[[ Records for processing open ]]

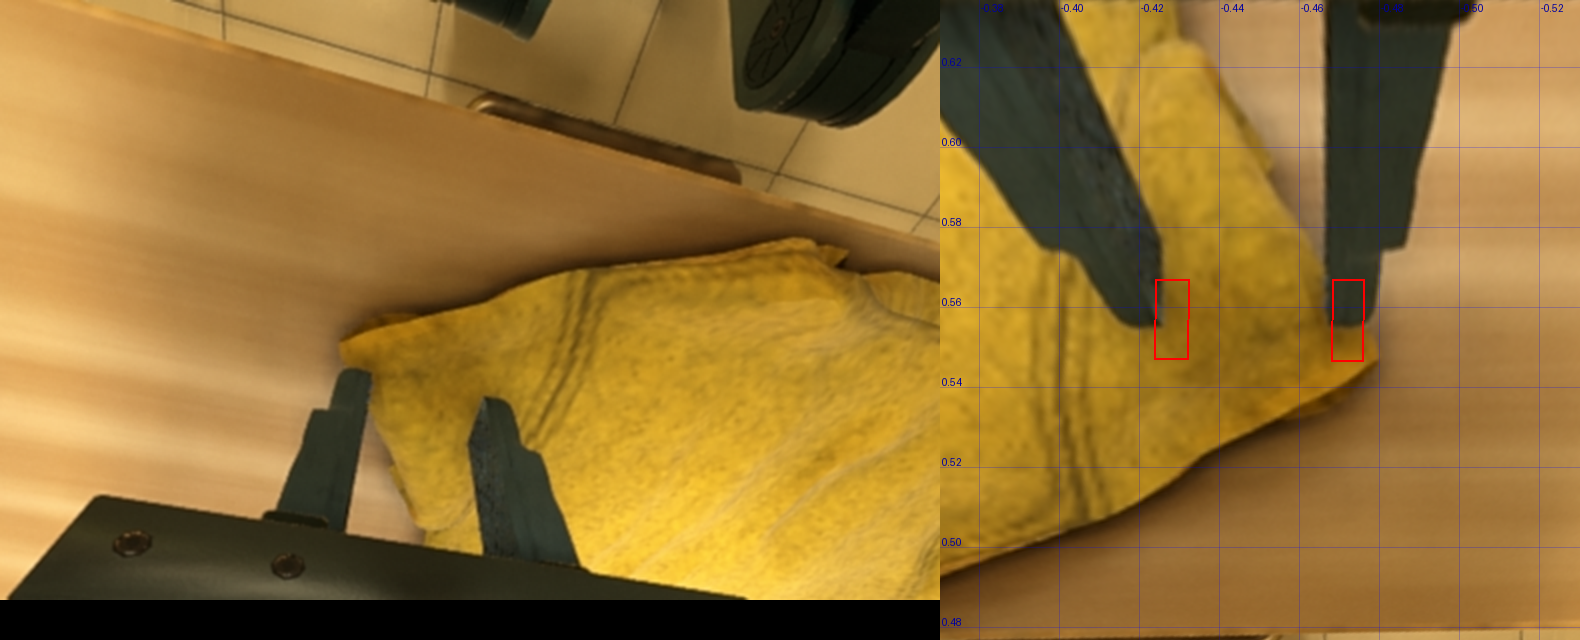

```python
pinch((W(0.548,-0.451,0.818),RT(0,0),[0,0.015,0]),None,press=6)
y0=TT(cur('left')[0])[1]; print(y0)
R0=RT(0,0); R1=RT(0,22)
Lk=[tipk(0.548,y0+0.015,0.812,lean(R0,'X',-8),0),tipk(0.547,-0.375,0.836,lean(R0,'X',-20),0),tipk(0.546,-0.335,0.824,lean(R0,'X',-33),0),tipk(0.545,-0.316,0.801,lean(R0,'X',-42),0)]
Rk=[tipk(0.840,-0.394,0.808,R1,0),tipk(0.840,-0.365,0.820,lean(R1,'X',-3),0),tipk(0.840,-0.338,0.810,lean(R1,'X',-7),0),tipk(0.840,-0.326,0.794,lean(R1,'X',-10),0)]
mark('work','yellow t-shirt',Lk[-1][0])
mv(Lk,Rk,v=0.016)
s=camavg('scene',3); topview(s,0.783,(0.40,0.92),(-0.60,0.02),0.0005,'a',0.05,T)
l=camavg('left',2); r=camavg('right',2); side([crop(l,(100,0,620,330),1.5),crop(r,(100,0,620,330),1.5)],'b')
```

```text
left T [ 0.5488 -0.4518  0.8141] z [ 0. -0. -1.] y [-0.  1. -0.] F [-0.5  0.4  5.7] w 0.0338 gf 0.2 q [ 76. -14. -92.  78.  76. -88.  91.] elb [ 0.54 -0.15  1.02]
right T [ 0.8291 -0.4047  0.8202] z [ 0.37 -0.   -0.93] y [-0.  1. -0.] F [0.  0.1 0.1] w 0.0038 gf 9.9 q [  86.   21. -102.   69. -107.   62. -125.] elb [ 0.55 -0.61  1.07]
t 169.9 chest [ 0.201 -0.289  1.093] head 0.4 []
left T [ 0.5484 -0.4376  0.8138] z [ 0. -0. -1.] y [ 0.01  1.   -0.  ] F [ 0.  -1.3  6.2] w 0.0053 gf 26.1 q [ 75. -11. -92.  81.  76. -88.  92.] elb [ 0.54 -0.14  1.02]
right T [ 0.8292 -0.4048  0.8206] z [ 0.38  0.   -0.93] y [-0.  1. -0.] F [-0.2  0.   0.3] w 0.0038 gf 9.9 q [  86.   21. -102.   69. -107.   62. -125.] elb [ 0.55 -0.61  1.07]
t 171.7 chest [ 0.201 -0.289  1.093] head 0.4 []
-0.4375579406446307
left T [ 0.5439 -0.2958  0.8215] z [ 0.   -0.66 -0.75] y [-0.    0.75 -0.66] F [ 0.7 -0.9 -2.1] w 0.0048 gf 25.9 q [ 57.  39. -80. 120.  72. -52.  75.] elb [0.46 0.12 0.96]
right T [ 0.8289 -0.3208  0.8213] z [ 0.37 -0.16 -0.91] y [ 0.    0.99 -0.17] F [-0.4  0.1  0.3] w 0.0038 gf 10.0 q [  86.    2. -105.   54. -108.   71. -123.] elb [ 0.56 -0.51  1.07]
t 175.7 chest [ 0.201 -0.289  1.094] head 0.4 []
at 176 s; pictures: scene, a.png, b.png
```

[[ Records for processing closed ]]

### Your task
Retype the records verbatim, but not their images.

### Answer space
```python
pinch((W(0.548,-0.451,0.818),RT(0,0),[0,0.015,0]),None,press=6)
y0=TT(cur('left')[0])[1]; print(y0)
R0=RT(0,0); R1=RT(0,22)
Lk=[tipk(0.548,y0+0.015,0.812,lean(R0,'X',-8),0),tipk(0.547,-0.375,0.836,lean(R0,'X',-20),0),tipk(0.546,-0.335,0.824,lean(R0,'X',-33),0),tipk(0.545,-0.316,0.801,lean(R0,'X',-42),0)]
Rk=[tipk(0.840,-0.394,0.808,R1,0),tipk(0.840,-0.365,0.820,lean(R1,'X',-3),0),tipk(0.840,-0.338,0.810,lean(R1,'X',-7),0),tipk(0.840,-0.326,0.794,lean(R1,'X',-10),0)]
mark('work','yellow t-shirt',Lk[-1][0])
mv(Lk,Rk,v=0.016)
s=camavg('scene',3); topview(s,0.783,(0.40,0.92),(-0.60,0.02),0.0005,'a',0.05,T)
l=camavg('left',2); r=camavg('right',2); side([crop(l,(100,0,620,330),1.5),crop(r,(100,0,620,330),1.5)],'b')
```

```text
left T [ 0.5488 -0.4518  0.8141] z [ 0. -0. -1.] y [-0.  1. -0.] F [-0.5  0.4  5.7] w 0.0338 gf 0.2 q [ 76. -14. -92.  78.  76. -88.  91.] elb [ 0.54 -0.15  1.02]
right T [ 0.8291 -0.4047  0.8202] z [ 0.37 -0.   -0.93] y [-0.  1. -0.] F [0.  0.1 0.1] w 0.0038 gf 9.9 q [  86.   21. -102.   69. -107.   62. -125.] elb [ 0.55 -0.61  1.07]
t 169.9 chest [ 0.201 -0.289  1.093] head 0.4 []
left T [ 0.5484 -0.4376  0.8138] z [ 0. -0. -1.] y [ 0.01  1.   -0.  ] F [ 0.  -1.3  6.2] w 0.0053 gf 26.1 q [ 75. -11. -92.  81.  76. -88.  92.] elb [ 0.54 -0.14  1.02]
right T [ 0.8292 -0.4048  0.8206] z [ 0.38  0.   -0.93] y [-0.  1. -0.] F [-0.2  0.   0.3] w 0.0038 gf 9.9 q [  86.   21. -102.   69. -107.   62. -125.] elb [ 0.55 -0.61  1.07]
t 171.7 chest [ 0.201 -0.289  1.093] head 0.4 []
-0.4375579406446307
left T [ 0.5439 -0.2958  0.8215] z [ 0.   -0.66 -0.75] y [-0.    0.75 -0.66] F [ 0.7 -0.9 -2.1] w 0.0048 gf 25.9 q [ 57.  39. -80. 120.  72. -52.  75.] elb [0.46 0.12 0.96]
right T [ 0.8289 -0.3208  0.8213] z [ 0.37 -0.16 -0.91] y [ 0.    0.99 -0.17] F [-0.4  0.1  0.3] w 0.0038 gf 10.0 q [  86.    2. -105.   54. -108.   71. -123.] elb [ 0.56 -0.51  1.07]
t 175.7 chest [ 0.201 -0.289  1.094] head 0.4 []
at 176 s; pictures: scene, a.png, b.png
```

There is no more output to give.